Ciast czekoladowych z owocami na blogu jest już kilkanaście. Zmieniam tylko dodatki smakowe i wypełniacze oraz owoce (dostosowuje do sezonu). Tym razem nie ma ziarnistego spodu.
Mam taką przypadłość, że nie potrafię zrobić czegoś w małej ilości. Zawsze przygotowuje hurtowe ilości. Tak było z ostatnią tahiną. Przygotowałem jej ponad litrowy słój :). Hummusów przerobiłem bez liku i pozostało mi jeszcze sporo.

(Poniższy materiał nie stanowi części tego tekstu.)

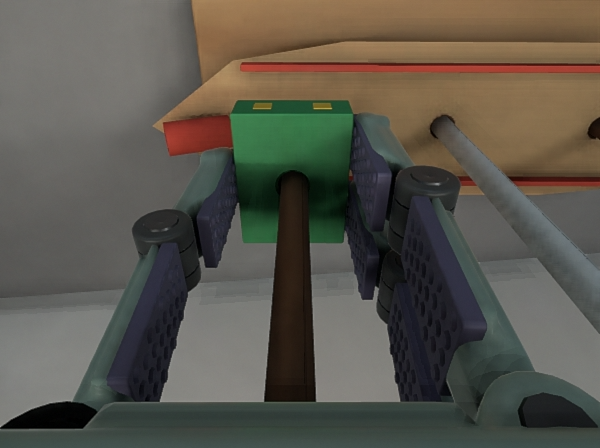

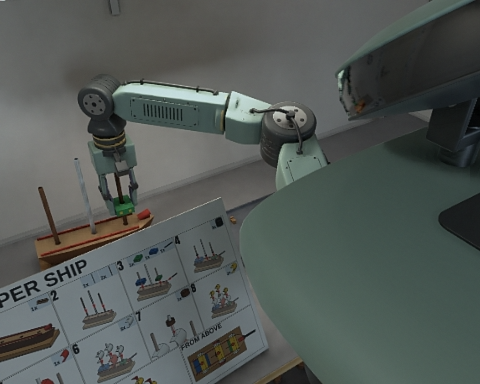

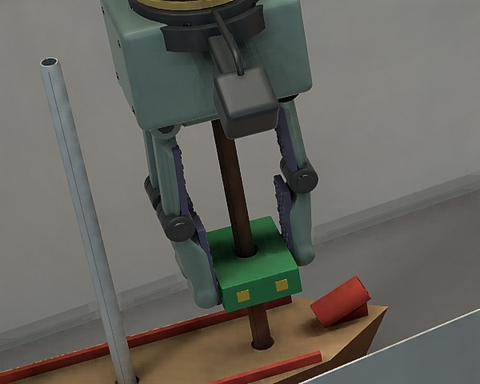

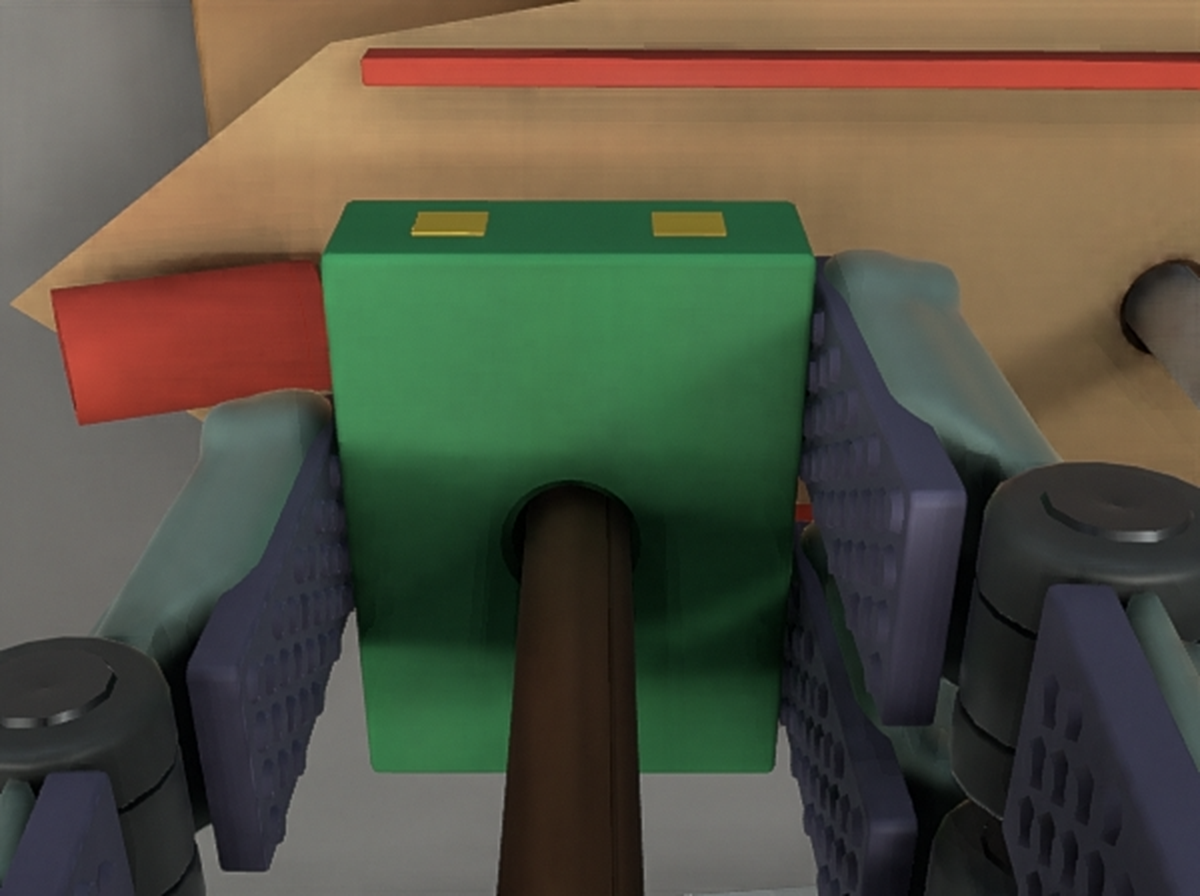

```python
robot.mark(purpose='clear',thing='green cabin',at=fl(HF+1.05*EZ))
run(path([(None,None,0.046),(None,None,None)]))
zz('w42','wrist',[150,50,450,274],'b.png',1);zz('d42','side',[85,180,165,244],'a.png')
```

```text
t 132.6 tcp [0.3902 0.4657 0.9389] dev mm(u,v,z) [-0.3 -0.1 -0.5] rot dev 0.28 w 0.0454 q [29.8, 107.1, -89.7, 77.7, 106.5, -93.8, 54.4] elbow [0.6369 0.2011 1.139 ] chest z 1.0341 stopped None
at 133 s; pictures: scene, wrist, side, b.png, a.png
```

Postanowiłem wymieszać czekoladę z kremem kokosowym i tahiną w formie ciasta. Sezonowe owoce to maliny, które swym kwaskowym smakiem idealnie się komponują z resztą.
SKŁADNIKI:
– 3 czekolady gorzkie po 100 g
– 2 puszki mleka kokosowego pełnotłustego po ok. 400 g wstawione na kilka godzin do lodówki
– szklanka pasty tahini
– syrop daktylowy lub inny do smaku
– szklanka wiórków kokosowych
– 2 opakowania duże malin
– listki mięty
WYKONANIE:
– do garnka włożyć połamane czekolady, białą, stałą część z mleka kokosowego (krem), lekko podgrzewając rozpuścić składniki
– dodać syrop do smaku i wiórki kokosowe i wymieszać. Schłodzić
– do masy dodać tahinę i dokładnie wymieszać (najlepiej w malakserze)
– dno tortownicy o średnicy ok. 20 cm wyłożyć papierem do pieczenia
– wyłożyć część masy, ułożyć trochę malin i wylać pozostałą masę
– wyrównać wierzch i ułożyć maliny
– wstawić na 2-3 godziny do zamrażarki
– wyjąć, ułożyć listki mięty i wstawić do lodówki
Wygląda cudownie, z malinami musiało smakować obłędnie
te Twoje ciasta są po prostu mistrzowskie!